One of the things I like about SACI is that we get to visit cities I’d never go to on my own, or even know about. For example, last weekend the photo MFAs went to Latina and Sabaudia, two little towns south of Rome. The entire area was a swamp until it was built up by the fascists in the first part of the 20th century, and as a result, it feels entirely different from the rest of the country. As Romeo (one of my two program directors) would put it, we are “in the folds of Italy”. Getting to know these so-called folds was one of the reasons I came to grad school here in the first place; I’m glad that I’m beginning to really explore, but at the same time, there’s a problem. A huge part of Italy’s identity hinges on something I can’t engage with right now. I’ll explain in a minute, but first, let me give you a general life update.


By all means, Florence is my home. It’s the first city that I’ve chosen to develop an intimate relationship with; I can walk anywhere in the center without consulting a map. I know the neighborhoods and can tell you where to find my favorite panino or scoop of gelato in most of them. I have my own apartment. The longer I’m here, the more privy I become to certain methods and mentalities that I’ve come to think of as characteristically Italian. Even if I don’t share in them, they represent a culture that’s becoming increasingly familiar, and that alone is a comfort to me. All of this to say, I’ve adjusted pretty well.

That being said, when I think about my perception of Florence, I’m acutely aware that there’s a missing piece to the picture I’m building. Maybe “piece” is too mild of an expression; this missing element is more like a chunk or even a half. I can observe and explore all I want, but there will always be a barrier because my knowledge of the Italian language is very limited. How can I feel at home in a city in which I can’t communicate in the way that’s necessary? Yes, English is admittedly commonplace in touristic Italian cities. If I were to stay in Florence forever, I would never NEED to know the language to get by. However, I love and respect Italy too much to spend two full years here and not make as much of an effort as I can. Part of this is out of respect because I know that, no matter how comfortable I get in Florence, I am really just a long-term guest. Then, on a personal level, I’m missing out on a defining characteristic of the place I now call home. There is an entire side to this city and its community that I can barely decipher.
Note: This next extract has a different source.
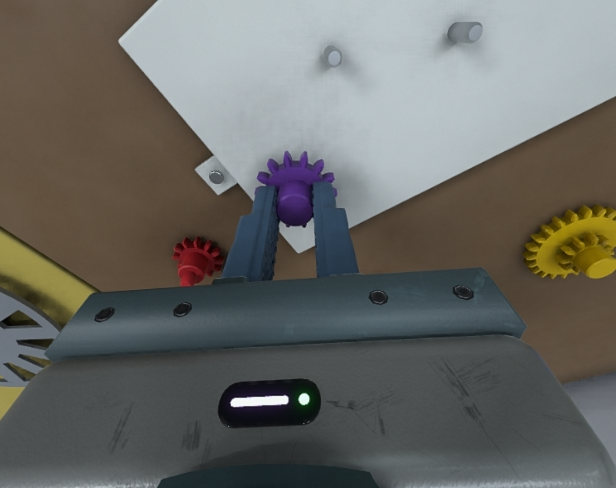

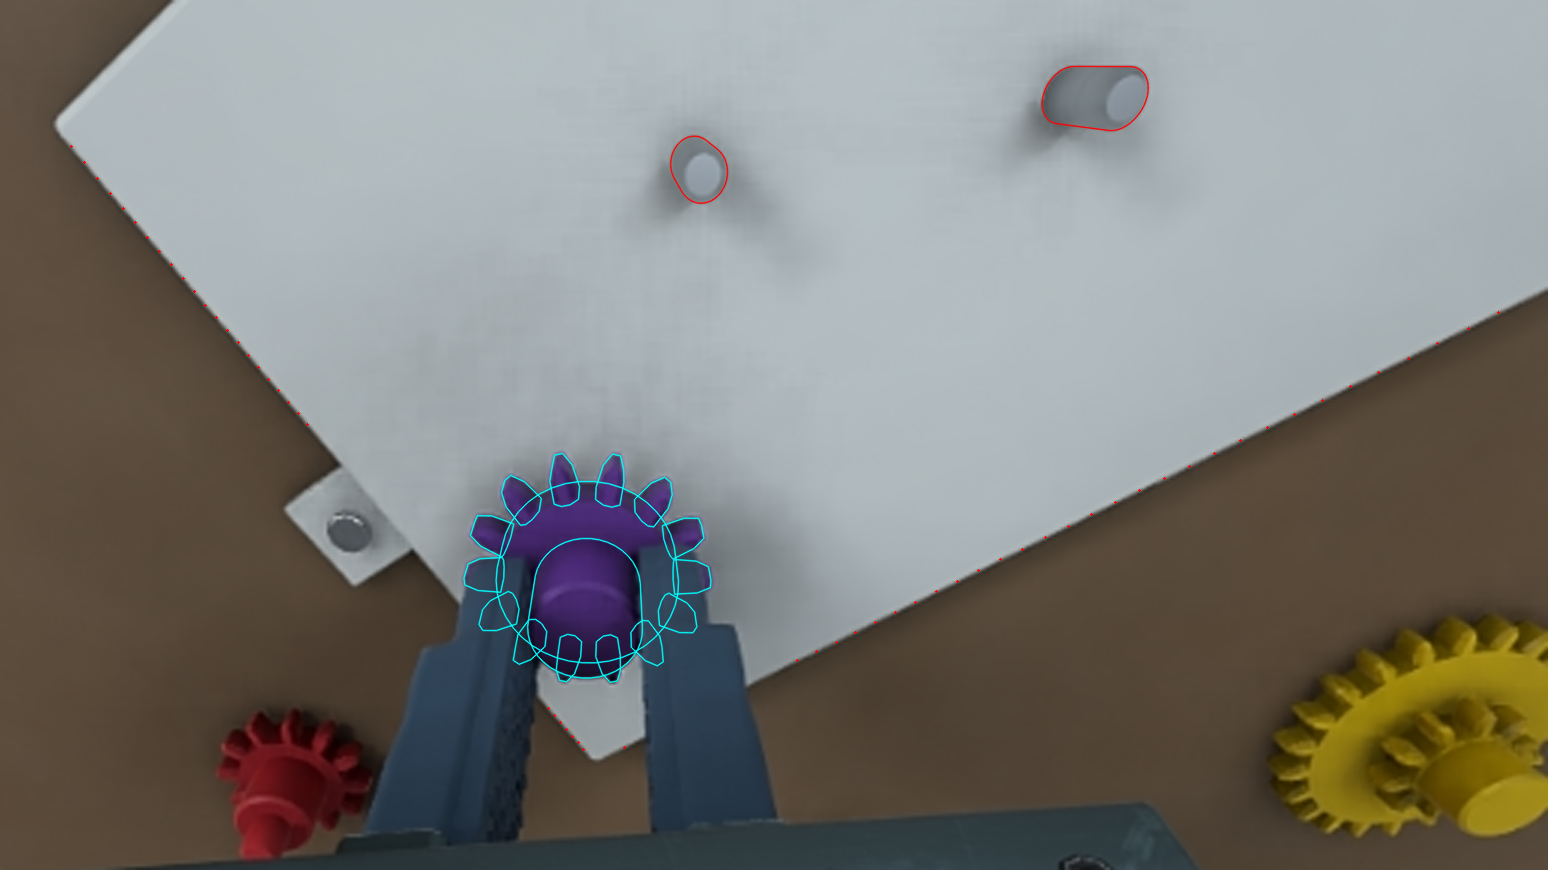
The longer I’m here, the more frustrating it gets. There are some days where I think about the things that I can say now as opposed to five months ago, and the fact that I’m able to understand increasing larger portions of overheard conversations. On those days, the barrier feels less daunting. However, those days aren’t as frequent as I’d like, and usually I’m just frustrated. I’m surrounded by people that speak two, three, four, even five languages, and I’m the dumb American who never thought she needed a reason to speak more than one. Moreover, I’ve always been proud of my language skills in English (hey, I have to have some practical skill to make up for the fact that I probably couldn’t pass a middle school math test nowadays). Not being able to express myself the way I’m accustomed to is a bizarre and uncomfortable feeling. How can I consider somewhere to be my home if I can't do that here? As long as I can't speak Italian, I have a very limited point of view.

On the bright side, I’m doing something about this problem (besides making weird photo series about it). Upon coming back to school, I enrolled in twenty twice-weekly Italian lessons. Obviously this isn’t enough, so my major professor/fairy godmother was wonderful enough to help me find a tutor that could meet with me every day indefinitely (Tina, if you’re reading this, you are amazing). I start my second helping of lessons this week. No, I’m not going to put pressure on myself to speak perfect, fluent Italian by the time I graduate; obviously I have a few other things to worry about these days (you know, like that MFA). Still, I want to get as close to Florence as I can, and I can’t do that without at least trying to surmount the language barrier. Maybe a year from now, my mental picture of this city won’t be so obstructed.